Myanmar’s recently unveiled economic agenda is heavily dependent on overcoming electricity shortages in areas already on the national grid as well as achieving the country’s goal of implementing universal access to electricity by 2030.
New economic plan
The 12-point national economic policy issued by the recently elected National League for Democracy (NLD) in late July calls for improving infrastructure, developing the manufacturing and agriculture industries, promoting export industries, and expanding the private sector through support for small and medium-sized enterprises.
To achieve these goals, significant improvements will be needed to the electricity generation, transmission and distribution systems.
While details on developments such as improving electricity service delivery were not included in the policy paper, earlier this month State Counsellor Daw Aung San Suu Kyi said a separate policy on expanding basic infrastructure would be released soon.
In particular, the policy will need to determine if the government will follow earlier proposals to increase the use of coal in maintaining the current energy mix, which is heavily weighted towards hydro-generation capacity, or to lift the input of renewables and gas.
Widening supply gap
Peak consumption in the high summer season was at 2730 MW, though the combined generational capacity of Myanmar’s power plants is just 2450 MW, leaving a significant shortfall in supply.
The supply gap is widened further as the present installed capacity does not take into account units taken off-line for maintenance or disruptions to service.
More than half of all electricity demand comes from Yangon, with commercial, industrial and private consumption there far higher than elsewhere in the country.
With demand rising by 300 MW annually, according to Ministry of Energy estimates, stepping up its investment programme will be crucial if Myanmar is to keep ahead of increasing demands on its grid.
Those future demands will include powering every business and household in Myanmar.
Currently, only about 3.7m households – or about 34% of all residences – have access to electricity, one of the lowest rates of electrification in the world. The World Bank estimates that at least 7.2m new connections for residential and business users are required to achieve universal access.
The previous administration announced ambitious targets to achieve access to electricity for 50% of the population by 2020, rising to 75% by 2025 and 100% by 2030, either through connection to the national grid or via dedicated off-grid sources powered by solar or through mini-grids.

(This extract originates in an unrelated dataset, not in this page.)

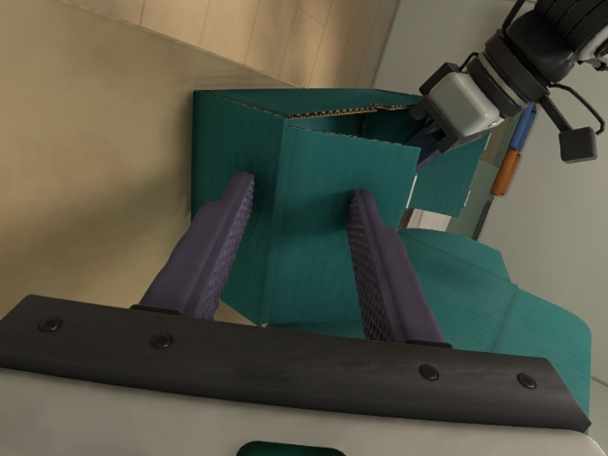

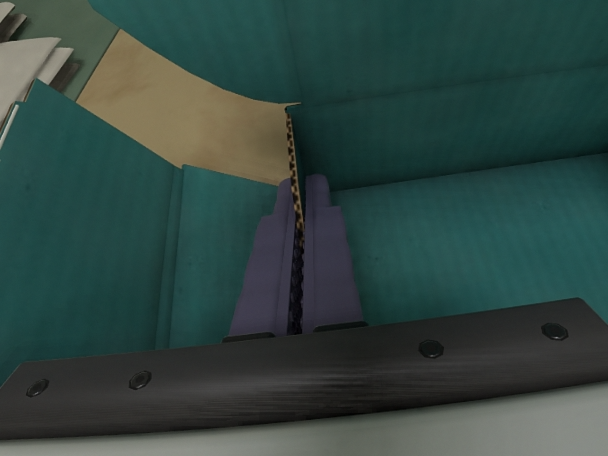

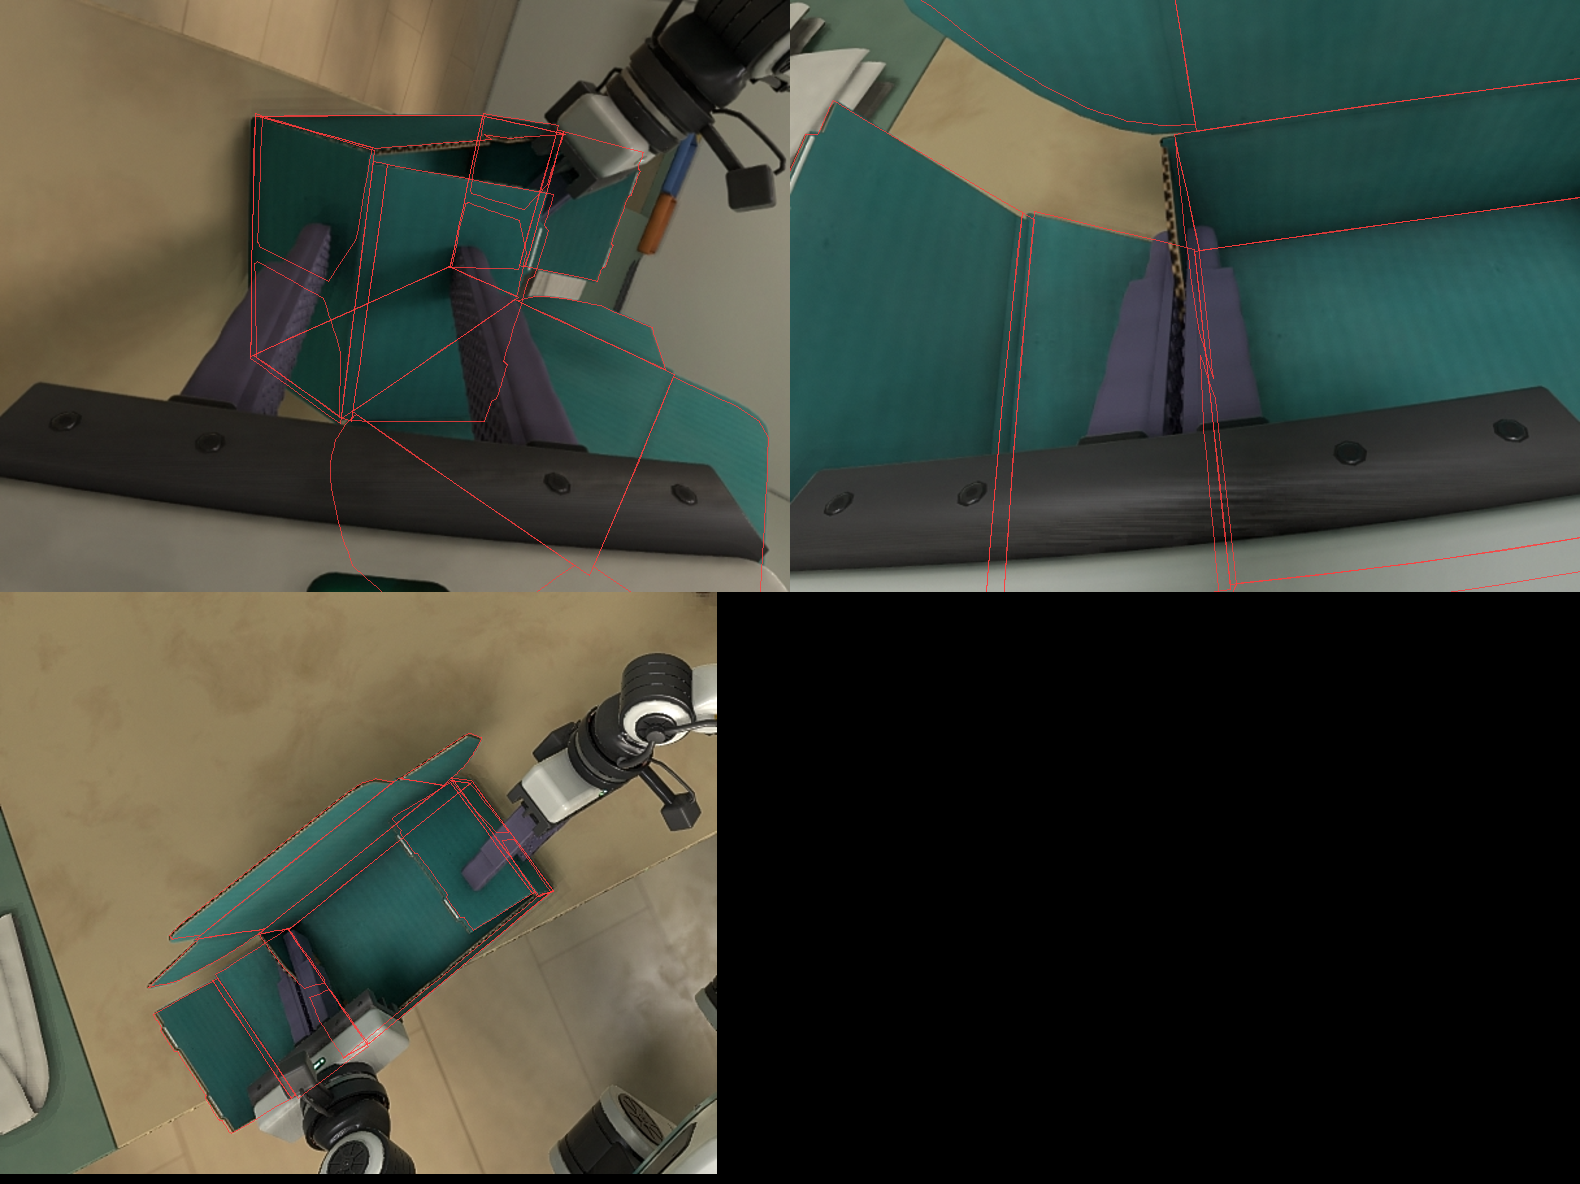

Government estimates issued in February put the total investment required to end the existing electricity deficit and to meet future private and commercial demand at between $30bn and $40bn over the next 15 to 20 years.
State targets, private investment
According to World Bank projections, Myanmar will not be able to fund the expansion of its generation and distribution network through state investments alone.
“There has been a lot of emphasis placed on independent power producers as a means to solve Myanmar’s immediate power problems; however, these plans are not very feasible due to lack of legislation, heavy capital expenditure (for example, for hydro and combined-cycle gas turbines) and the time taken to bring online,” Paul Moynihan, general manager of engineering and construction firm RJE Myanmar, told OBG.
Sharing the investment burden through joint ventures could improve the feasibility of such projects, but the current low level of prices to consumers, with electricity provided at or below production cost, will mean tariffs will have to be revised to incentivise investors.
As Myanmar moves towards an open economy, the public will have to accept paying for services at market rates, according to U Zeya Thura Mon, CEO of Zeya and Associates, a Yangon-based engineering and construction services firm.
“The people need to be educated about the actual costs for things, particularly electricity,” he told OBG. “If the government continues to subsidise electricity tariffs, then it will be difficult for the sector to grow.”
Shortfalls in electricity generation and delivery are one of the key obstacles for industrial growth as identified by the NLD government.
In late July the Ministry of Industry issued its plan for industrial development, based on the blueprint prepared by the former administration. While identifying development drivers, including the establishment of dedicated zones and transport corridors, the plan also identifies obstacles to industrial growth.
One of these challenges, along with the high cost of land and infrastructure shortfalls, is inadequate and unreliable electricity supply, the plan said. Disruptions to supply and insufficient access to power have limited industrial growth, forcing many manufacturers to rely on on-site generators to bridge shortfalls, adding to production costs.